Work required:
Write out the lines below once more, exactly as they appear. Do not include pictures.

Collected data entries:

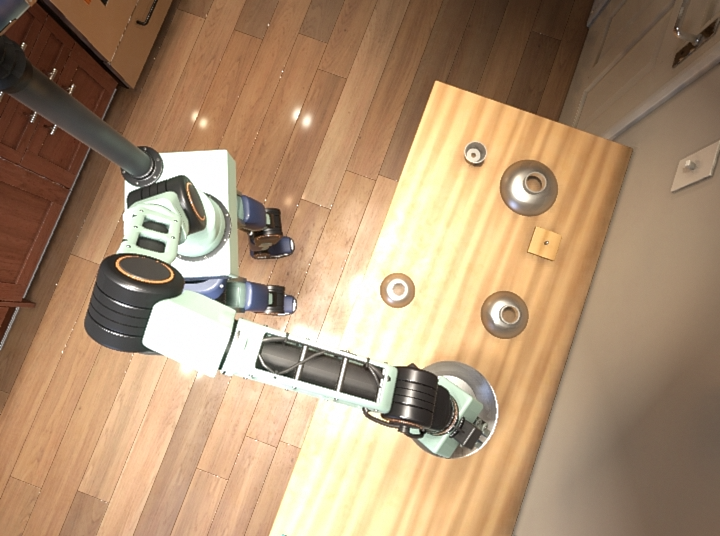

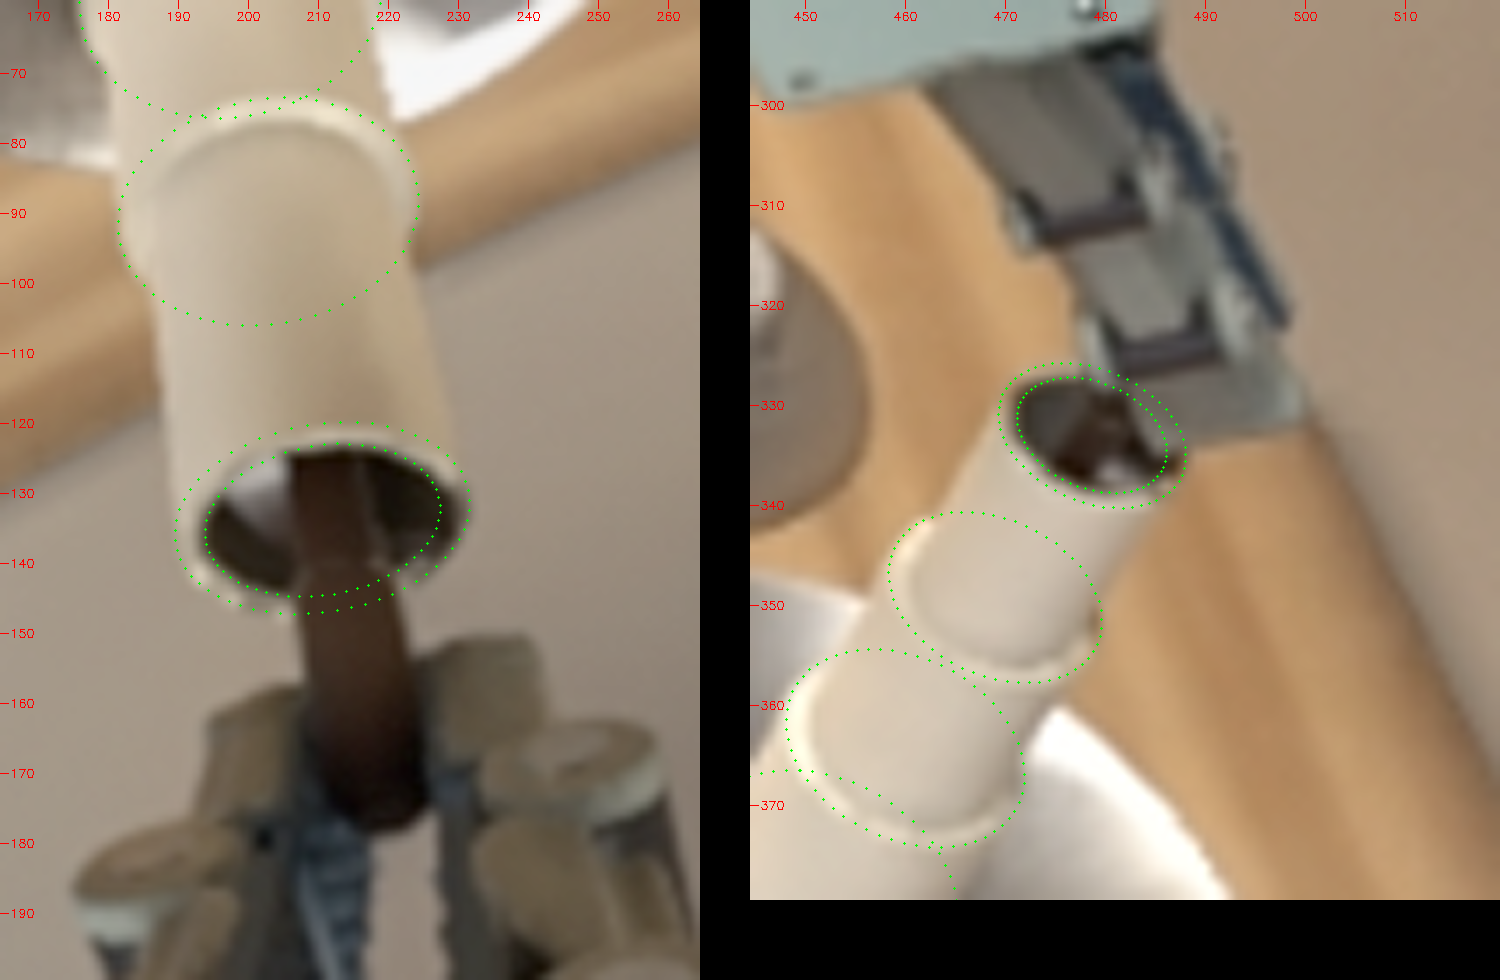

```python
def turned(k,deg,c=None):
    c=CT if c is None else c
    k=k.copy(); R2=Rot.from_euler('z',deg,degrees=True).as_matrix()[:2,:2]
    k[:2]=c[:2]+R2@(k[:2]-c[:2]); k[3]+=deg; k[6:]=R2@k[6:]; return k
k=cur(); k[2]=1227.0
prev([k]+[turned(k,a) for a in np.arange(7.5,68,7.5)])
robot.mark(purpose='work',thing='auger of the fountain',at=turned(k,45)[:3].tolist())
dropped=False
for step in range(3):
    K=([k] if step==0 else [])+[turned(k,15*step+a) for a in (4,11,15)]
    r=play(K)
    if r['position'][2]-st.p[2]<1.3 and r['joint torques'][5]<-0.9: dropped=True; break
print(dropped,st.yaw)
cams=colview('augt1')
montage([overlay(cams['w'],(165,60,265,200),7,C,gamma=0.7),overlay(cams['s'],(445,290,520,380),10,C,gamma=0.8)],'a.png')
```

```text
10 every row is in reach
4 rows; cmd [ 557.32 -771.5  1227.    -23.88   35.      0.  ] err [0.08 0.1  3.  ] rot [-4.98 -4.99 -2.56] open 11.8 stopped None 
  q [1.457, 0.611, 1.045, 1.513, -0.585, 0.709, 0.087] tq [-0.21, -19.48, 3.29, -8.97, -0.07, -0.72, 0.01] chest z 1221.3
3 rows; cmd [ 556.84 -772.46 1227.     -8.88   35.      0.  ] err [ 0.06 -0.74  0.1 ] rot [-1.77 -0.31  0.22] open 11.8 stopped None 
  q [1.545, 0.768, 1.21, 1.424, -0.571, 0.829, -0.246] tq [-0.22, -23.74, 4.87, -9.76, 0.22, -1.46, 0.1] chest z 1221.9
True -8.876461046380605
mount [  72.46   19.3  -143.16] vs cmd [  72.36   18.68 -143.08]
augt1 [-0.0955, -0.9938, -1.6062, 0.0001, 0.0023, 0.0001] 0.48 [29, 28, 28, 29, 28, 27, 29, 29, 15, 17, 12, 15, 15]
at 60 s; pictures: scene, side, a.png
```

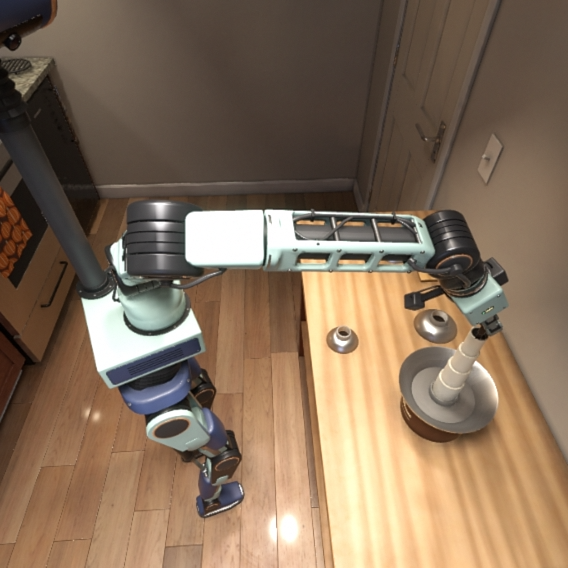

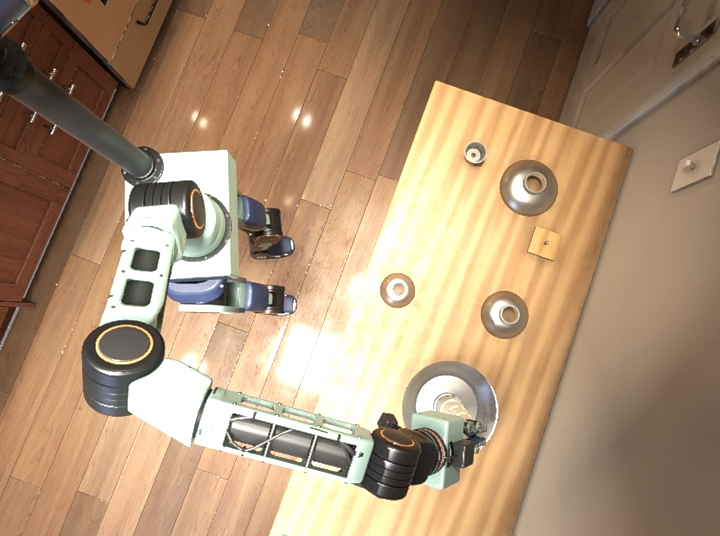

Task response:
```python
def turned(k,deg,c=None):
    c=CT if c is None else c
    k=k.copy(); R2=Rot.from_euler('z',deg,degrees=True).as_matrix()[:2,:2]
    k[:2]=c[:2]+R2@(k[:2]-c[:2]); k[3]+=deg; k[6:]=R2@k[6:]; return k
k=cur(); k[2]=1227.0
prev([k]+[turned(k,a) for a in np.arange(7.5,68,7.5)])
robot.mark(purpose='work',thing='auger of the fountain',at=turned(k,45)[:3].tolist())
dropped=False
for step in range(3):
    K=([k] if step==0 else [])+[turned(k,15*step+a) for a in (4,11,15)]
    r=play(K)
    if r['position'][2]-st.p[2]<1.3 and r['joint torques'][5]<-0.9: dropped=True; break
print(dropped,st.yaw)
cams=colview('augt1')
montage([overlay(cams['w'],(165,60,265,200),7,C,gamma=0.7),overlay(cams['s'],(445,290,520,380),10,C,gamma=0.8)],'a.png')
```

```text
10 every row is in reach
4 rows; cmd [ 557.32 -771.5  1227.    -23.88   35.      0.  ] err [0.08 0.1  3.  ] rot [-4.98 -4.99 -2.56] open 11.8 stopped None 
  q [1.457, 0.611, 1.045, 1.513, -0.585, 0.709, 0.087] tq [-0.21, -19.48, 3.29, -8.97, -0.07, -0.72, 0.01] chest z 1221.3
3 rows; cmd [ 556.84 -772.46 1227.     -8.88   35.      0.  ] err [ 0.06 -0.74  0.1 ] rot [-1.77 -0.31  0.22] open 11.8 stopped None 
  q [1.545, 0.768, 1.21, 1.424, -0.571, 0.829, -0.246] tq [-0.22, -23.74, 4.87, -9.76, 0.22, -1.46, 0.1] chest z 1221.9
True -8.876461046380605
mount [  72.46   19.3  -143.16] vs cmd [  72.36   18.68 -143.08]
augt1 [-0.0955, -0.9938, -1.6062, 0.0001, 0.0023, 0.0001] 0.48 [29, 28, 28, 29, 28, 27, 29, 29, 15, 17, 12, 15, 15]
at 60 s; pictures: scene, side, a.png
```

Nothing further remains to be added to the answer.